I am now wondering if they looked at enough of the sample to identify anything more concerning that would explain the changes in this right breast.

The changes in my right breast are continuing to evolve. Now in addition to the skin puckering in the upper right central portion of the breast starting at the nipple, I now have a dimple on the lower part of the nipple.

My BS wants have a MRI in April and go from there.

I want to have these five small masses removed. The largest of the five is 1.2 centimeters and what they call "taller than wide"

I have a call in the head of pathology at my local hospital to confirm they only have two slides from my two core needle biopsies from January 20th.

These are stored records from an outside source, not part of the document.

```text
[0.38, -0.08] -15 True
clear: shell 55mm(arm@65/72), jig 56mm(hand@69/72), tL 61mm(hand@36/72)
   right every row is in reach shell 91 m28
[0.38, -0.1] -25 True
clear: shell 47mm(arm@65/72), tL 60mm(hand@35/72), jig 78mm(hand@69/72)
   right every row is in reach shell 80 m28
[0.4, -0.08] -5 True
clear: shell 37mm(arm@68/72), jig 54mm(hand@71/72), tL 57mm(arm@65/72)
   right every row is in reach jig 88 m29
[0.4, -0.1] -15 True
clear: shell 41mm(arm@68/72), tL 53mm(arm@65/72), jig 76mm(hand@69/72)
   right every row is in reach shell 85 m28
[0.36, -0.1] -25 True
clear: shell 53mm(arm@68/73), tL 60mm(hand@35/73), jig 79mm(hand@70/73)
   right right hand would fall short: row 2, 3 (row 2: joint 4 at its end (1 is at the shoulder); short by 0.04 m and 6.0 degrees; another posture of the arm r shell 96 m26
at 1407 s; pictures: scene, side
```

I would appreciate any other opinions on how many slides should be prepared and evaluated for a core needle biopsy

Comments

  • Jelson
    Jelson Member Posts: 1,535
    edited February 2016

    InStitches - is part of the reason that there are more slides from the excisional biopsy because they had more material to work with? I may be mucking up the waters here but when second opinions are requested to be sent to other hospitals - I assumed that new slices of the tissue sample are sent, not the same exact slides which were reviewed initially. In any event, I hope you get answers about the areas of concern in your right breast ASAP

  • InStitches
    InStitches Member Posts: 80
    edited February 2016

    Thanks Jelson. I have made an appointment with my breast surgeon for next week. I am ready to move forward with an excisional biopsy to get these areas removed. And yes, I think the reason they had 19 slides on the excisional biopsy was because of the volume. I did speak with the head of pathology at the hospital and she told me it is there practice to cut each core into two pieces and create two slides from each half producing four slides for each core. For some reason though they only prepared two slides for each core for my biopsies on January 20th. And they won't send every slide in case the material gets lost in transport. So they only sent two of four slides on the January 20th biopsies. I personally don't think they looked at enough of the cores.

    With my previous diagnosis of LCIS I am very concerned about the possibility of a lobular carcinoma which is very hard to find.